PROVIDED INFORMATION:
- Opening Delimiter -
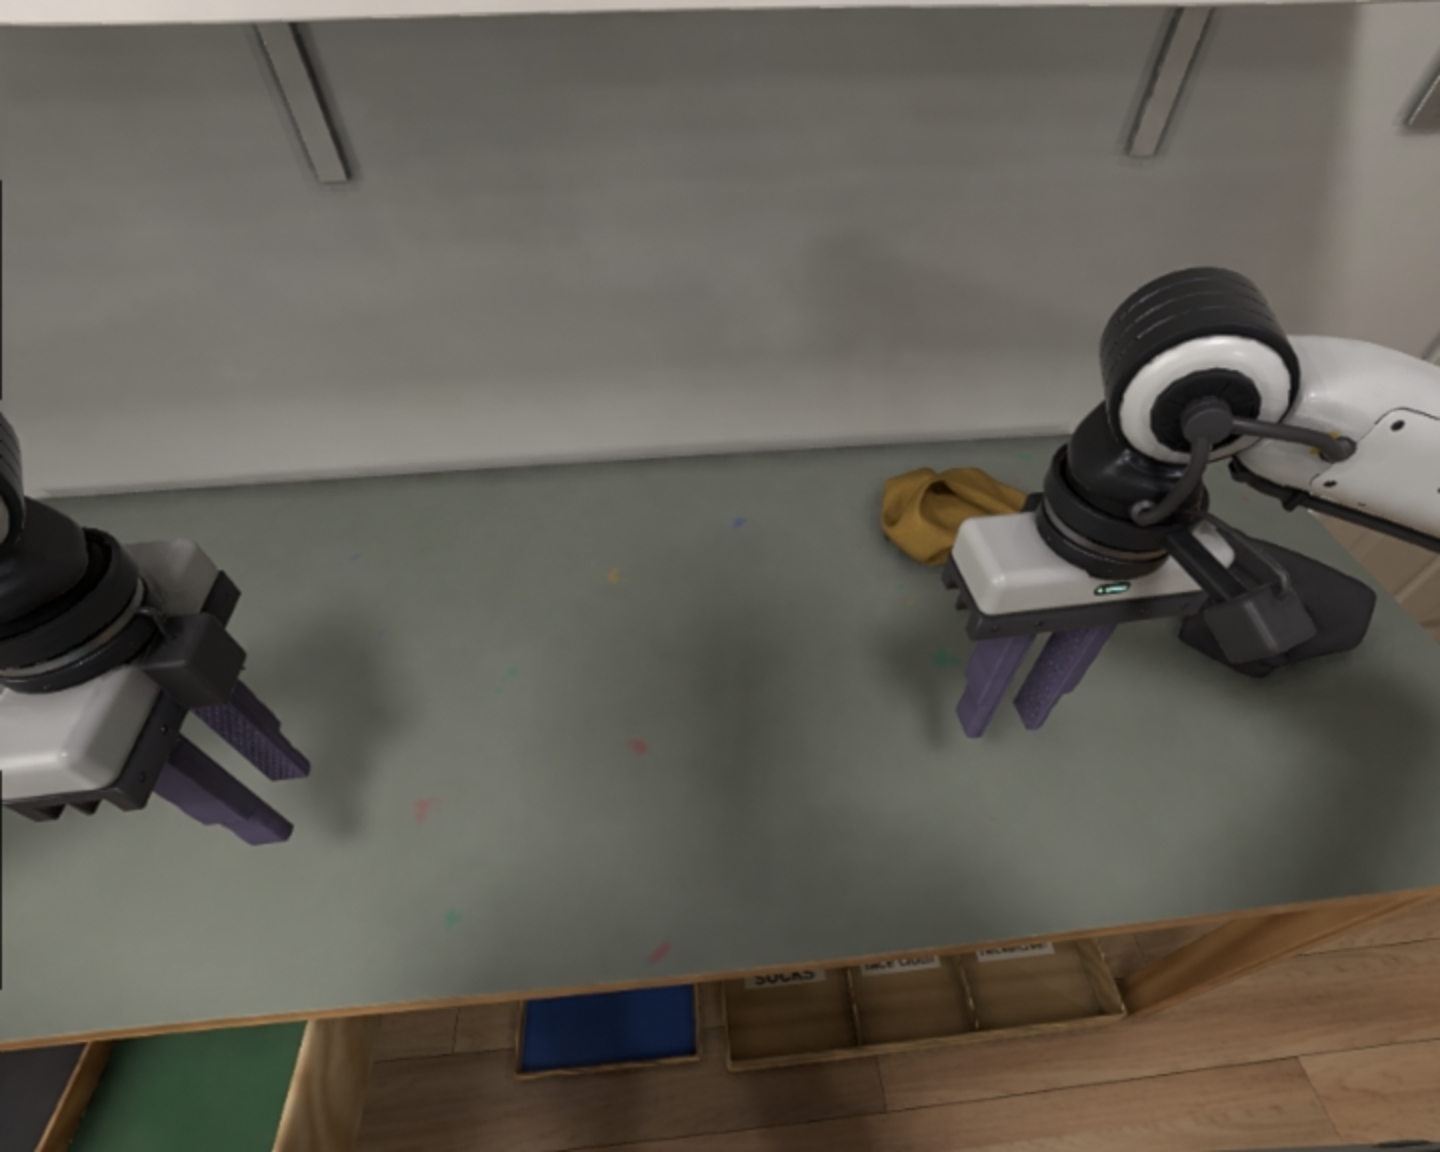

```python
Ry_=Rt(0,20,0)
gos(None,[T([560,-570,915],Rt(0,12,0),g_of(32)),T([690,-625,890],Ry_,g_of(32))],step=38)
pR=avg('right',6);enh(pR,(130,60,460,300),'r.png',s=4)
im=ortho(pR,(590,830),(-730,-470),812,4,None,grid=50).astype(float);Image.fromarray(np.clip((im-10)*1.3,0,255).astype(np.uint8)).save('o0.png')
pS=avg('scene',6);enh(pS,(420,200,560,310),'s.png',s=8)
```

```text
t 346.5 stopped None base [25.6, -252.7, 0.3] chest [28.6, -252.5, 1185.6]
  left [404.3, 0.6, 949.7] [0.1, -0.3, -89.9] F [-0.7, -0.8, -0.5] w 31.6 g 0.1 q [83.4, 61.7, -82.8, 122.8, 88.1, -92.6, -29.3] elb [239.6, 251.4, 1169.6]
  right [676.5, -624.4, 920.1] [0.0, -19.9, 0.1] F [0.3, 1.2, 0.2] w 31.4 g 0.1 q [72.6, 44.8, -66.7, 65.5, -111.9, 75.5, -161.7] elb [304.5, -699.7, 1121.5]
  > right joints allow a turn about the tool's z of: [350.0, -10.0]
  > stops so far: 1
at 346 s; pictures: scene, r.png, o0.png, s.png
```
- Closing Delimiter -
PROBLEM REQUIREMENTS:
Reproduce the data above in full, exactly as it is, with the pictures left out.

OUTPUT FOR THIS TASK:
```python
Ry_=Rt(0,20,0)
gos(None,[T([560,-570,915],Rt(0,12,0),g_of(32)),T([690,-625,890],Ry_,g_of(32))],step=38)
pR=avg('right',6);enh(pR,(130,60,460,300),'r.png',s=4)
im=ortho(pR,(590,830),(-730,-470),812,4,None,grid=50).astype(float);Image.fromarray(np.clip((im-10)*1.3,0,255).astype(np.uint8)).save('o0.png')
pS=avg('scene',6);enh(pS,(420,200,560,310),'s.png',s=8)
```

```text
t 346.5 stopped None base [25.6, -252.7, 0.3] chest [28.6, -252.5, 1185.6]
  left [404.3, 0.6, 949.7] [0.1, -0.3, -89.9] F [-0.7, -0.8, -0.5] w 31.6 g 0.1 q [83.4, 61.7, -82.8, 122.8, 88.1, -92.6, -29.3] elb [239.6, 251.4, 1169.6]
  right [676.5, -624.4, 920.1] [0.0, -19.9, 0.1] F [0.3, 1.2, 0.2] w 31.4 g 0.1 q [72.6, 44.8, -66.7, 65.5, -111.9, 75.5, -161.7] elb [304.5, -699.7, 1121.5]
  > right joints allow a turn about the tool's z of: [350.0, -10.0]
  > stops so far: 1
at 346 s; pictures: scene, r.png, o0.png, s.png
```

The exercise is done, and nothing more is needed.